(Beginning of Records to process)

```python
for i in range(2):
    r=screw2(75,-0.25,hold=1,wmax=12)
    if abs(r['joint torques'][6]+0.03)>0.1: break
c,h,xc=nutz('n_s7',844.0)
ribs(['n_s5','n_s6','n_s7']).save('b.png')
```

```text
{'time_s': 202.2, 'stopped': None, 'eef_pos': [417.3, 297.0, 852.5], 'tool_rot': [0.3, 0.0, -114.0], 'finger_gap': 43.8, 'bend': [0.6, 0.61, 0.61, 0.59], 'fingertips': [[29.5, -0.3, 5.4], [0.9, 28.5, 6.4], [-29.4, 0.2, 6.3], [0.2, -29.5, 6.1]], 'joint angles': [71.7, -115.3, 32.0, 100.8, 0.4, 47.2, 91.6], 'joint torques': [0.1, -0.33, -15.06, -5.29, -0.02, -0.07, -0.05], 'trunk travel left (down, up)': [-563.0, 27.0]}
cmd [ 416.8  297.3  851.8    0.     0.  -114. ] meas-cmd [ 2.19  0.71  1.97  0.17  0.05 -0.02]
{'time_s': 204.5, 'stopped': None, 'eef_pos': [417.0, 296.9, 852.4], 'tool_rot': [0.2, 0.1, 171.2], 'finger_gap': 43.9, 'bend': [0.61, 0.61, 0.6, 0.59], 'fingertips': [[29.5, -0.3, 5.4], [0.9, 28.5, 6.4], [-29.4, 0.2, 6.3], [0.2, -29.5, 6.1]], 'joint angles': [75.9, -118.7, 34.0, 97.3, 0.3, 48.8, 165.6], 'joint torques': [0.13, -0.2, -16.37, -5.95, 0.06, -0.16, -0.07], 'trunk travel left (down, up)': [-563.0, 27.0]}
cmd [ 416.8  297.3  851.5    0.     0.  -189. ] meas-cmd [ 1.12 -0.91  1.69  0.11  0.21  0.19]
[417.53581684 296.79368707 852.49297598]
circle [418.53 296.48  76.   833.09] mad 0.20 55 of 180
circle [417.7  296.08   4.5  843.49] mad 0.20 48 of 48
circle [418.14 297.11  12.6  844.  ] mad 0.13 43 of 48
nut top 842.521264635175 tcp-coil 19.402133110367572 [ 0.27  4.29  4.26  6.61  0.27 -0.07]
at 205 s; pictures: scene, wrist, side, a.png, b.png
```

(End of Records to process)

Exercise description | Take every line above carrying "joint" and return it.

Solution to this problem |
    if abs(r['joint torques'][6]+0.03)>0.1: break
{'time_s': 202.2, 'stopped': None, 'eef_pos': [417.3, 297.0, 852.5], 'tool_rot': [0.3, 0.0, -114.0], 'finger_gap': 43.8, 'bend': [0.6, 0.61, 0.61, 0.59], 'fingertips': [[29.5, -0.3, 5.4], [0.9, 28.5, 6.4], [-29.4, 0.2, 6.3], [0.2, -29.5, 6.1]], 'joint angles': [71.7, -115.3, 32.0, 100.8, 0.4, 47.2, 91.6], 'joint torques': [0.1, -0.33, -15.06, -5.29, -0.02, -0.07, -0.05], 'trunk travel left (down, up)': [-563.0, 27.0]}
{'time_s': 204.5, 'stopped': None, 'eef_pos': [417.0, 296.9, 852.4], 'tool_rot': [0.2, 0.1, 171.2], 'finger_gap': 43.9, 'bend': [0.61, 0.61, 0.6, 0.59], 'fingertips': [[29.5, -0.3, 5.4], [0.9, 28.5, 6.4], [-29.4, 0.2, 6.3], [0.2, -29.5, 6.1]], 'joint angles': [75.9, -118.7, 34.0, 97.3, 0.3, 48.8, 165.6], 'joint torques': [0.13, -0.2, -16.37, -5.95, 0.06, -0.16, -0.07], 'trunk travel left (down, up)': [-563.0, 27.0]}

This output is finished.